2008-10-31 20:59:05 | 将棋
 竜王戦七番勝負第二局。
 渡辺明竜王封じ手は△9八歩。△1二香なども予想されていたようですが,攻めてから穴熊にするというのは,本来的には変調といえますから,攻め続けようとするのは本筋の指し方といえるような気はします。ということで,2日目もほぼ後手の攻め,先手の受けという展開になりましたが,後手の攻めは細く,先手の羽生善治名人は受けているうちに自然にと金を作ることができました。
           
 ここから△6五香と逃げたのに対し,▲6三とと寄り△7四歩。ここで▲8四銀と逃げてと金は後で5二に活用すれば先手の完封だったようですが,実戦は▲5三と。これも銀得で悪い筈はありませんが,後手の攻めもまだ続くことになりました。ただそうなるとまた力を出してくるのは羽生名人の将棋の特徴のひとつで,結局,カウンターの反撃も織り交ぜながら応接。最後はどうにも先手玉が捕まらなくなったところで後手が形作りで詰めろをかけたところ,後手玉を即詰みに仕留めて勝利を掴んでいます。

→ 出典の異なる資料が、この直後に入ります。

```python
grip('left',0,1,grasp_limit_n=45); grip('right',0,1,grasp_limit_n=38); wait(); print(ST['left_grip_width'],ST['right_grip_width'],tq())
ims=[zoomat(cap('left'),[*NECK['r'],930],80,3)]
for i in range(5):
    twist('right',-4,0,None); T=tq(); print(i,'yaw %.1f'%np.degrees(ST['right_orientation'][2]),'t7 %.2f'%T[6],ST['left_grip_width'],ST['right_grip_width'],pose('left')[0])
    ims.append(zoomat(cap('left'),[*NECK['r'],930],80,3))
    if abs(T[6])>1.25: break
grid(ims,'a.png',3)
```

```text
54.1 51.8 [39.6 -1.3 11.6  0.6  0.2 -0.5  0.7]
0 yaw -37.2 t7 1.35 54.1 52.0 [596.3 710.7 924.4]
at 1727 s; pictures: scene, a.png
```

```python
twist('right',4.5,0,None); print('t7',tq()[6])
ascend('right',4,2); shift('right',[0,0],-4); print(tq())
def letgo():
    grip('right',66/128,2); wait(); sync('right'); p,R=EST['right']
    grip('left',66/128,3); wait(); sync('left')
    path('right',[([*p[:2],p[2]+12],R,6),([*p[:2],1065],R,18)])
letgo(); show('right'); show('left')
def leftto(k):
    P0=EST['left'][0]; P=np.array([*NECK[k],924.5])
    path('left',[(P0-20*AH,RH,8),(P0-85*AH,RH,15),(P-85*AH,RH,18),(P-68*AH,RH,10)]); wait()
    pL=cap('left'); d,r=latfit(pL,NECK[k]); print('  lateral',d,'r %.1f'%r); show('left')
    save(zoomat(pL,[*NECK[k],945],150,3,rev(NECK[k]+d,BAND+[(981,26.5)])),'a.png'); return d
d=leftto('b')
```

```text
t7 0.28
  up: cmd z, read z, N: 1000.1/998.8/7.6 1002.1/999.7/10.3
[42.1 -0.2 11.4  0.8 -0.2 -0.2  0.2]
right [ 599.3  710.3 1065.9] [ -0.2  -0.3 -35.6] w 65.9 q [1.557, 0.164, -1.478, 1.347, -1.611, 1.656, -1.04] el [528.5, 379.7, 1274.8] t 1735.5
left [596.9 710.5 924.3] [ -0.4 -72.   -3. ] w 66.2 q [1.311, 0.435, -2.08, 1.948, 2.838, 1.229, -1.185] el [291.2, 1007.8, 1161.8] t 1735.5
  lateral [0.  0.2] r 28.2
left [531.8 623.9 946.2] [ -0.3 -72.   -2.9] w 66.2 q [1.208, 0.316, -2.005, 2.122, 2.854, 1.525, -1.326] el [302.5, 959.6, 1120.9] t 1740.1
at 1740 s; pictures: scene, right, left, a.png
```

 これで羽生名人の2連勝。第三局は11月13日と14日に指されます。

 明日はふるさとダービー広島2日目でメーンはピースカップ。並びは山崎-伏見の福島に渡辺,北津留-西田-室井で西国ですが,ここで神山-飯嶋の栃木が競るそうです。山口は単騎。普通は隊列が短くなるので山崎選手ですが,北津留選手からというのも面白そうではあります。

 今回のテーマは第三部定理二で,このテーマを設定した意図は,この定理の内容,とくに,人間の精神が意志によって自分の身体を何らかの運動ないしは静止に決定するということはできないということを,経験論的な観点から証明するということでした。
 ただし,いかに経験論的に証明するとはいっても,スピノザの哲学,とくに『エチカ』というのはきわめて論理的に構成されているものですから,ひとまずはこの定理が論理的に正しいということを示しておく必要はあります。このために,第二部定理六に訴えることによって,前もって第三部定理二を証明しました。またこの定理は,人間の精神と人間の身体の秩序,とくに能動状態と受動状態は一致するという観点からの別の証明も可能であると僕は考えています。
 スピノザ自身,この定理,なかんずく人間の精神が自分の身体を運動および静止に決定できないということは,僕たちの経験論には合致していないと考えていたようです。そのために,この定理の備考において,このことを経験論的に示すひとつの実例を挙げました。それが夢遊病者の例です。しかしこの例には,ある難点が含まれているように僕には思えました。なぜなら,一口に人間の精神が自分の身体を運動あるいは静止に決定することができると,この定理とは正反対の主張をするとしても,そこには強い意味と弱い意味のふたつがあるのであって,このことが強い意味で主張される場合には,確かにこの例によってそれに反駁することが可能ですが,もしも弱い意味でこれを主張される場合には,逆にその立場から反論される可能性が残っているように僕には思えたからです。